More than 248,000 people—mostly from Burundi and the Democratic Republic of Congo—reside in the Nyarugusu, Nduta, and Mtendeli refugee camps in Tanzania’s Kigoma region after being driven from their homes by political unrest. People living in these camps are often confined within them, with limited work, with limited work opportunities, and must rely on humanitarian assistance to meet their basic needs.

They also face multiple health challenges, including malaria. This disease can be particularly dangerous for pregnant women and children under five, two groups that also make up a substantial population in the refugee camps.

One way to protect people from malaria is to apply a chemical to the inside walls and ceilings that is safe for people but kills the malaria-carrying mosquitoes after they land on it. This process is called indoor residual spraying (IRS) and many countries, including Tanzania, conduct annual campaigns to spray homes each year.

Tanzania’s National Malaria Control Program requested that the U.S. President’s Malaria Initiative (PMI) study whether IRS could be conducted safely and effectively within each camp environment. The February 2019 study found that structures within the camps were eligible for IRS. Working in partnership with the local district health authorities, PMI through VectorLink then sprayed Mtendeli camp in Kakonko district, Nyarugusu camp in Kasulu District, and Nduta camp in Kobondo District starting in 2019 and continuing each year since. 

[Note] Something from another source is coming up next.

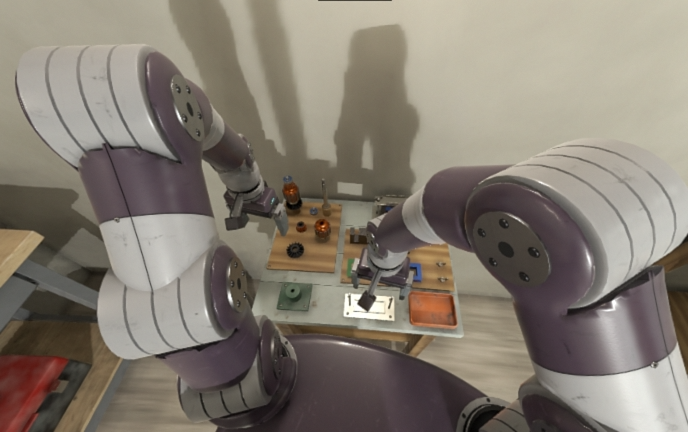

For 2021, PMI transitioned leadership to the local ministry of health staff known as District IRS Technical Teams (DITTs) to lead spraying within the three refugee camps. PMI provided support through the provision of supervisory tools and assistance with the recruitment process. All necessary IRS training materials were shared with the DITTs before the start of the supervisor training. 

Tanzania’s Ministry of Home Affairs and the United Nations High Commissioner for Refugees (UNHCR), which manages the camps, recognized that it was vital to recruit camp residents to play a role in IRS. They hired camp residents—half of whom were women—to work as mobilizers, security guards, water fetchers, and washers. Mobilizers help inform families about the spraying and encourage them to agree to have their sleeping spaces sprayed. The local residents doing the mobilization were known and trusted within the community and were also able to communicate the importance of IRS in their native language, which helped to increase IRS acceptance within the camps.

In 2021, PMI worked with Tanzania to protect in total a vulnerable population of 224,393 people, or about 98 percent of the population of the three refugee camps. This included 10,346 pregnant women and 50,368 children under five. 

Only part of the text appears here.